La lettre électronique avec accusé de réception est-elle possible ?

L’article 1369-8 du Code civil pose le principe de la possibilité de substituer un recommandé électronique au recommandé papier. Cependant, l’absence de décrets d’application laisse planer un doute sur la portée actuelle de la disposition.

L'ordonnance du 16 juin 2005, introduisant un nouvel article 1369-8 dans le Code civil, avait posé le principe de la licéité du recours au recommandé électronique. L'alinéa 5 de cet article prévoit que ses modalités d'application devront être fixées par un décret en Conseil d'Etat.
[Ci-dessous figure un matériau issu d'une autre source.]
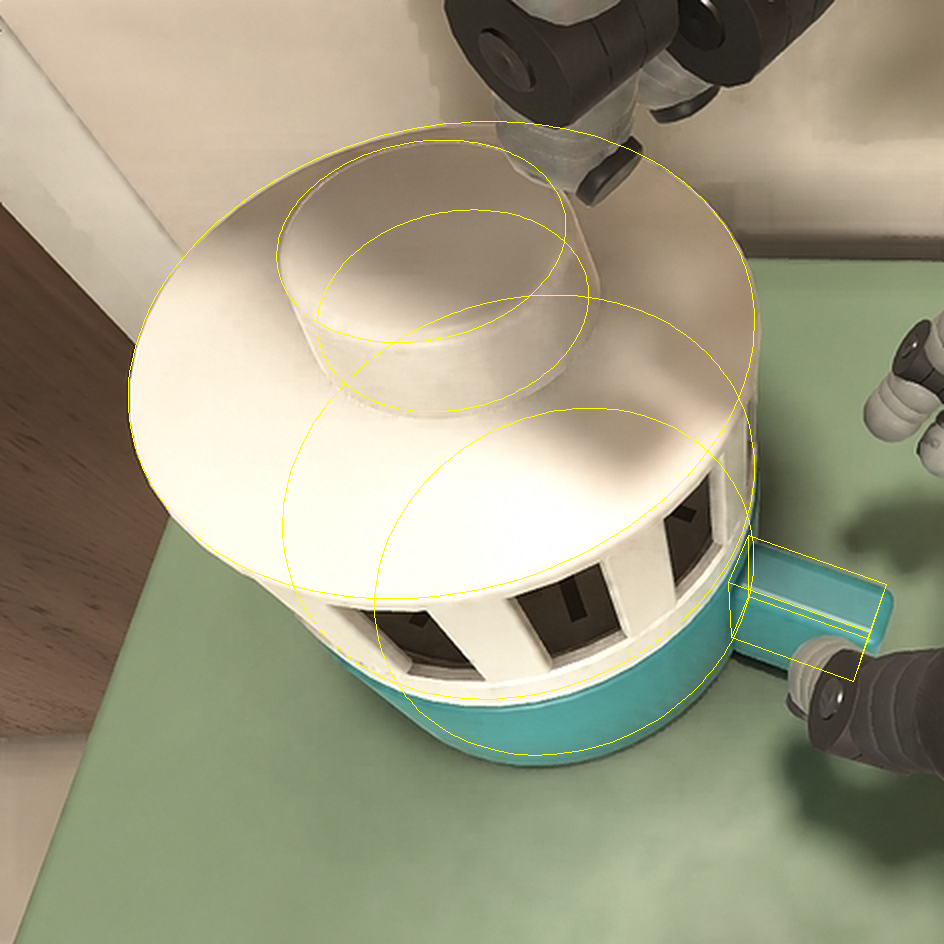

Or, près de quatre ans après l'édiction du texte, le gouvernement n'a toujours pas édicté les mesures d'exécution de la loi.   Cette carence gouvernementale brouille de façon regrettable la portée effective de l'article 1369-8 du Code civil. Le recours à la lettre recommandée électronique suppose, en effet, que son expéditeur puisse démontrer la fiabilité de celle-ci. Or cette démonstration est rendue très difficile tant que les conditions d'horodatage de la lettre recommandée électronique n'ont pas été précisées par décret.   Dès lors que l'article 1369-8 du Code civil est bien entré en vigueur, cette preuve devrait cependant être possible lorsque l'envoi d'une lettre recommandée était simplement prévu par contrat, ou qu'elle résulte d'une simple convenance. Elle n'est pas envisageable, en revanche, lorsqu'elle est imposée par la loi. L'absence de décret d'application cause donc un préjudice aux entreprises qui souhaiteraient lancer une offre de lettre recommandée électronique, en les privant de nombreuses applications pour ce nouveau service.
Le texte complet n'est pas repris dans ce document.